We studied the effect of k1 on the quality of recovered image and the recovered watermark.
The quality of watermarked videos decreased with increasing the depth; however, the correlation between the watermarked video and the recovered one did not change. A comparison of PSNR was made for the effect of the depth of the watermark. The best quality was found when the depth was equal to 0.01. Therefore, we used this in our embedding technique.

6.3. Results of Proposed DT-CWT-Based SVD Video Watermarking Using LSB Method

Using a colorful video clip of 30 frames, we analyze the performance of the suggested DT-CWT-based SVD video watermarking approach. Figure 17 and Figure 18 show how the correlation coefficient varies with the frame index. The performance of the suggested method is clearly superior to that of DWT-based SVD watermarking, as shown in Figure 17 and Figure 18. Figure 17 and Figure 18 show snapshots of each scene. Using LSB approach, the watermark was then implanted in the Y component of each frame of the two scenes. In each of the two scenes, there was a different watermark. The two watermark pictures are 288 × 352 pixels in size and each frame is 576 × 704 pixels in size.
Figure 19 and Figure 20 show that the DT-CWT-based SVD watermarking method is more resilient than the DWT-based SVD watermarking method to the insertion of Gaussian noise with variance = 0.01.
As illustrated in Figure 21 and Figure 22, the correlation coefficients values clearly indicate the suggested approach’s robustness when compared to the DWT-based SVD method.
Then the proposed technique is also applied to two videos with 300 frames, which are Akiyo, and Foreman.mp4. As shown in Table 2 and Table 3, the PSNR and SSIM of the watermarked video frames, as well as the NC of the extract watermark, are described in Table 2 and Table 3. The PSNR value of the watermarked video frames reached 74 db, and the SSIM values were all around 0.999, showing that the watermark has good invisibility, as shown in Table 2 and Table 3. In addition, the extracted watermark’s NC values were all 1.0000, demonstrating that the watermark can be extracted reliably when the host is not under attack.

6.4. Image Processing Attacks

Noise and filter attacks are two types of image processing attacks. During the transmission process, noise may affect the host in varying degrees. Table 4 shows how the approach performs when the host is subjected to various types of noise, filtering, rotation, histogram equalization, sharpening, gamma correction, compression, cropping, and blurring attacks.

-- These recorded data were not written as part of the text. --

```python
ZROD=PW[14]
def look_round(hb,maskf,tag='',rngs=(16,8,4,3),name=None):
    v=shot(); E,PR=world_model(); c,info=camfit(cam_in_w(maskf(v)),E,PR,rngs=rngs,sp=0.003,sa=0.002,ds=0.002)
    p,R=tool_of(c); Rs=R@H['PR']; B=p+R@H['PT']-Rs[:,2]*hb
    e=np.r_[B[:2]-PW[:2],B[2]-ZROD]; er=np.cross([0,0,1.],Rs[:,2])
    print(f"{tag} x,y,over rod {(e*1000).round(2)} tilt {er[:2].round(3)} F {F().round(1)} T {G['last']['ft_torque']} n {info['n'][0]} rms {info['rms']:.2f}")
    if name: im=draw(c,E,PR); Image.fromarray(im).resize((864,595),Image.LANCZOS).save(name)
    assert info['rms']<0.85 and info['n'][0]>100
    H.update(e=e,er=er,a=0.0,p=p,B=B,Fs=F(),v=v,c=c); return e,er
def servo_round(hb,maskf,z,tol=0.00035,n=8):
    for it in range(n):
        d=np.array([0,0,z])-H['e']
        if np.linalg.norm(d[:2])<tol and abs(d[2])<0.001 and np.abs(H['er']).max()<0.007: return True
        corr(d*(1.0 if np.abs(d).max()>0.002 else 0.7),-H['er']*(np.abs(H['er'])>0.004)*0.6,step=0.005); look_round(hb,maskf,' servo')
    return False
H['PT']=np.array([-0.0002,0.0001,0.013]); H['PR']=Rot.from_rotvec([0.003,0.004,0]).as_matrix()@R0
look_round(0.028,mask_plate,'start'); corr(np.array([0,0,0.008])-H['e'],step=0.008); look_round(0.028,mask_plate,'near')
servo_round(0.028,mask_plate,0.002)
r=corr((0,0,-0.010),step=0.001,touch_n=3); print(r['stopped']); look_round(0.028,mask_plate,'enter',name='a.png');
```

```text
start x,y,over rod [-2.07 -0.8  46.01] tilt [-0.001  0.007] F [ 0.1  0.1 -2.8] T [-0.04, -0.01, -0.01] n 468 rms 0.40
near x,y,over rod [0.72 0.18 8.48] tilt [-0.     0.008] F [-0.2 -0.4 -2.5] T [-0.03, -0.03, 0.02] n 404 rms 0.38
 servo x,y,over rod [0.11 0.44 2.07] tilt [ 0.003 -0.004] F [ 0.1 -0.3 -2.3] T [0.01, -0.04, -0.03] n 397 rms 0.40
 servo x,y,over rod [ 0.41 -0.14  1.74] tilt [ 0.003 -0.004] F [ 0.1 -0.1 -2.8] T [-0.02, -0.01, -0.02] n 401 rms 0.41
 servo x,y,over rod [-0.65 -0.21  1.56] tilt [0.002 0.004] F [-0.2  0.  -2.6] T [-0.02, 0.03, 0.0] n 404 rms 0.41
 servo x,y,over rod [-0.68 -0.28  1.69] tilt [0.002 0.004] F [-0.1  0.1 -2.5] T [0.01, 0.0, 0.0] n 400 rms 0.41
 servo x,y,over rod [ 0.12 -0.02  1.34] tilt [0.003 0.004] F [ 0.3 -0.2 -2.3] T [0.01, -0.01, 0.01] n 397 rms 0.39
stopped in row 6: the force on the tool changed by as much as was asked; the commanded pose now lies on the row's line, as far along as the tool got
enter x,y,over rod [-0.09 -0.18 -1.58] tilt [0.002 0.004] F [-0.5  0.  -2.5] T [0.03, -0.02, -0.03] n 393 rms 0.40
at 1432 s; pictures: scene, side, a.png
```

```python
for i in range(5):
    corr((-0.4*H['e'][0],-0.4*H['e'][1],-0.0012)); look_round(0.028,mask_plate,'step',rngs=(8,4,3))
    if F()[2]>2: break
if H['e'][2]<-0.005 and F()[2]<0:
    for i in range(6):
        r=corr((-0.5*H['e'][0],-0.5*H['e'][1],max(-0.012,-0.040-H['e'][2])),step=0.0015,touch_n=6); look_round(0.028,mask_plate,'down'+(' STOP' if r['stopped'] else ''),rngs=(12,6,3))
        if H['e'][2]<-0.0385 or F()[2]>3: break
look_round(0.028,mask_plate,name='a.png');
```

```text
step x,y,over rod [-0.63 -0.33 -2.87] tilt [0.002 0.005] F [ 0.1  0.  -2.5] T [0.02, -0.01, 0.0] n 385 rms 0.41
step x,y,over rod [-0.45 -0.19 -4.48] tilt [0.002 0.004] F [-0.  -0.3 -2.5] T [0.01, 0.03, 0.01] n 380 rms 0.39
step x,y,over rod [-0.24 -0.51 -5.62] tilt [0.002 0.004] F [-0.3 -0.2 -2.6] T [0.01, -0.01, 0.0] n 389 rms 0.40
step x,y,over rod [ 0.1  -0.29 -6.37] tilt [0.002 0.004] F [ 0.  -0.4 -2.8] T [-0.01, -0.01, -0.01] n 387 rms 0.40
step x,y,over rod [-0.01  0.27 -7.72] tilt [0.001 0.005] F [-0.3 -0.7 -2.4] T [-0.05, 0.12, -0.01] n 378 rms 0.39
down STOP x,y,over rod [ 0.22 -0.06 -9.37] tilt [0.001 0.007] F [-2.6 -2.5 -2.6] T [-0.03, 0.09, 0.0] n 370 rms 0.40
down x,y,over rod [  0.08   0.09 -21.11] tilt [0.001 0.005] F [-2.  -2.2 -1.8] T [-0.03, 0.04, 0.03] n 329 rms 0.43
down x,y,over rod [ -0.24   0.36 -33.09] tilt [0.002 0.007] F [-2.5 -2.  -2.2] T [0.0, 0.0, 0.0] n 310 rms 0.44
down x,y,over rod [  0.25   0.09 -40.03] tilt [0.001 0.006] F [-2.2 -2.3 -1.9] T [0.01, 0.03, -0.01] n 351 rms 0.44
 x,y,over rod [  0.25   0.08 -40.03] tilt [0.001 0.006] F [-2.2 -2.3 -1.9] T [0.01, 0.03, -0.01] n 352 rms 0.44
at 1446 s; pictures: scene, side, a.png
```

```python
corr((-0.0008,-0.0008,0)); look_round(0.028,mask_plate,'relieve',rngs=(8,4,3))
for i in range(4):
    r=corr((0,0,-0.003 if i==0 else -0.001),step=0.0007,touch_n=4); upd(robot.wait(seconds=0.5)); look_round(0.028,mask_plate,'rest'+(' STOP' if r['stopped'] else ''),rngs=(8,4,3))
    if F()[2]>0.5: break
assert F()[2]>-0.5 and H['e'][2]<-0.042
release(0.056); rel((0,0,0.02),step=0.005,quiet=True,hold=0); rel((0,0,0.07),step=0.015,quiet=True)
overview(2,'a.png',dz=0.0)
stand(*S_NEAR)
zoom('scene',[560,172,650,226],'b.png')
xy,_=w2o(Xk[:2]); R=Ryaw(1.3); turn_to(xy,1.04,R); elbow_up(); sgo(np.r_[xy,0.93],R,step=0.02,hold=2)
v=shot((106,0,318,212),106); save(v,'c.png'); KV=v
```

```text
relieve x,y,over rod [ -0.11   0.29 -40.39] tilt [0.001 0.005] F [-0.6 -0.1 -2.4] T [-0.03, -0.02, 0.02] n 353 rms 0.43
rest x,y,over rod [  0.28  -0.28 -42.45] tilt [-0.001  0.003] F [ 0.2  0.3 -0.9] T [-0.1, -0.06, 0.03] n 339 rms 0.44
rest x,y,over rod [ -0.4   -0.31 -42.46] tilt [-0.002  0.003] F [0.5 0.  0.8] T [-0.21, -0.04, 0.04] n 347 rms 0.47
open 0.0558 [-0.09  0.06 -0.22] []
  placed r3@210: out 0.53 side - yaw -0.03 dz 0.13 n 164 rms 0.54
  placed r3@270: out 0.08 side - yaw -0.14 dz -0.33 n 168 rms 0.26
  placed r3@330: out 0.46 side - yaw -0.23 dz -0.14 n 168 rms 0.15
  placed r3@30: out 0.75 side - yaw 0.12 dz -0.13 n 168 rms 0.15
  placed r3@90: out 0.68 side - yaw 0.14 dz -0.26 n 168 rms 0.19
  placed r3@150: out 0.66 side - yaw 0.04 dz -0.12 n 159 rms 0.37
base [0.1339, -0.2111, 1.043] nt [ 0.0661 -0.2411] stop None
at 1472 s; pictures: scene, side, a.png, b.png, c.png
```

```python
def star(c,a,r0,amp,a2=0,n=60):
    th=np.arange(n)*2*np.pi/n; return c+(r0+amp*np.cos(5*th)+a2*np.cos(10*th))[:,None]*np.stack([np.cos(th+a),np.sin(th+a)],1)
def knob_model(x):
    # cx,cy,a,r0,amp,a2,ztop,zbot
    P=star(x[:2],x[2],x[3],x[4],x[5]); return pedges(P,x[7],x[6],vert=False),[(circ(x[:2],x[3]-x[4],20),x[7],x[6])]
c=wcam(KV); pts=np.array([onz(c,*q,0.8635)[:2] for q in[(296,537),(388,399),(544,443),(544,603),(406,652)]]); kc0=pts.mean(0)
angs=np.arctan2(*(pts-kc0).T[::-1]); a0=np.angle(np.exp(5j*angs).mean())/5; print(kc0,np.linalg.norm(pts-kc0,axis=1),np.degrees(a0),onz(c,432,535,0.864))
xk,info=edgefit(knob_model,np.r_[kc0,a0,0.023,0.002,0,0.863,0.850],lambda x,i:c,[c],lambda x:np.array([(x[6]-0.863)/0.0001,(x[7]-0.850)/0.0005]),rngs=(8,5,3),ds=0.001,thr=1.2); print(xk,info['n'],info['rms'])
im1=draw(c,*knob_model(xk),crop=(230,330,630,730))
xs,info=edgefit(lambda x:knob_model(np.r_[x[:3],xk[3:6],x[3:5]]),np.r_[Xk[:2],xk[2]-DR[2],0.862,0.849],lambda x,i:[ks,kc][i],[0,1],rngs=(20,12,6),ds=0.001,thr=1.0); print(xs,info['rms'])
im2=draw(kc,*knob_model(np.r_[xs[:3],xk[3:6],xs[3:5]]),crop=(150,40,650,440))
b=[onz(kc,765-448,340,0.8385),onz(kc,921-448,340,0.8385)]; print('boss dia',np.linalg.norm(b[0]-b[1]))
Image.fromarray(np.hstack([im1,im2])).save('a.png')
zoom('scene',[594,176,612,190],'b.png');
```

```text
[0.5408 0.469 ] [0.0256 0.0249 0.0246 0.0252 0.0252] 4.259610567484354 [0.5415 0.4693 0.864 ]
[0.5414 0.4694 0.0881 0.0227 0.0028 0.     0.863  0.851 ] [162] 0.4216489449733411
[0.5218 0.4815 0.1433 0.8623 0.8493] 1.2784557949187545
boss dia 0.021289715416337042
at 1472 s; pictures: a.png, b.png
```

The average NC value of the extracted watermark is above 0.9. This demonstrates that the technique has good robustness and can meet the requirements for safe and high-quality watermark transfer when a specific component of watermarked video frames is subjected to various attacks.

6.5. Capacity

We can easily determine capacity using the method we proposed. The capacity is determined by the host as well as the watermark. Table 5 compares the capability of several watermarking technologies currently in use. In addition, we suppose the host’s size is 576 × 704. When the watermark is a grayscale image, Table 5 displays the number of bits that can be embedded. It is simple to see how the proposed method can be used to imbed more watermark information into the host than methods in papers [16,19,20].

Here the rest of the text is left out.